Project will be biggest private investment in Indiana history
AFTER YEARS of planning, engineering, and permitting, a $3.8 billion refinery modernization and expansion project is gearing up along Lake Michigan in Whiting, Ind. — and Local 374 (Hammond, Ind.) will be part of it.
The Whiting facility, owned by British Petroleum (BP), is the largest refinery in the Midwest and the fourth largest in the United States. The massive, multi-year project will allow the refinery to process additional heavy crude oil from Canada.
“It’s a go!” L-374 BM-ST Paul Maday said recently. “All the permits are in, and BP’s headquarters in Great Britain has released the funds.”
Maday said the work will involve a lot of new technology to process the Canadian heavy crude and expand overall capacity. The project, which will be managed by Fluor, will include a new coker, crude distillation unit, and gas oil hydrotreater as well as new sulfur recovery facilities. Other work will include modernizing the refinery’s water treatment facilities and additional environmental improvements.
L-374 has performed outage work at the Whiting facility for years, Maday noted, but the capital improvements will require a substantial Boilermaker workforce beyond the usual maintenance jobs. “We’re looking at three-to-four years on the expansion project, with the possibility of additional capital improvements down the road,” he said.
About 400 skilled craftsmen (from various trades) are on the project now, according to BP, and the company anticipates several thousand before 2010. Maday said he expects to have 400-500 Boilermakers at the refinery, counting outage crews and those working on the capital project.

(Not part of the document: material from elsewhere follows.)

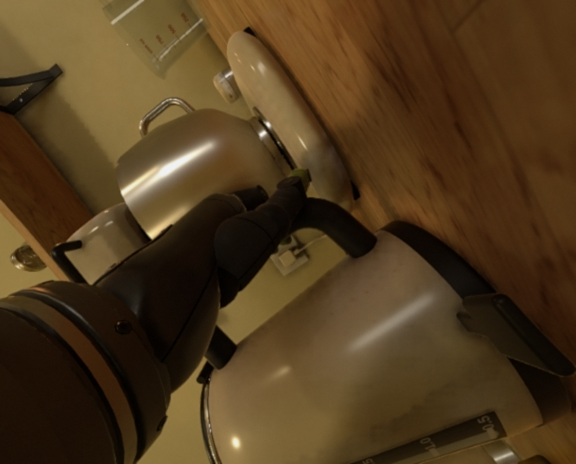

“It’s very exciting,” he said. “We’ve been watching this project for years now. The boost this is going to give to the local economy and the building trades is incredible.”
Boilermakers work on supply side, too
THE WHITING REFINERY modernization will enable the plant to process much more Canadian heavy crude.
The modernization project will enable the plant to process much more Canadian heavy crude.
An enormous amount of crude comes from the tar sands region of Alberta, where Boilermakers from Local 146 (Edmonton) work. Members there build and maintain facilities to extract heavy crude from a mixture of clay, sand, and water, then convert it into synthetic crude (syncrude). Syncrude can be piped long distances to refineries in the United States, such as the one at Whiting.
“We’re going to be getting oil from friendlies,” Maday observed, referring to Canada. “That’s good for all of North America.”
The project will increase the refinery’s production of gasoline by 1.7 million gallons a day.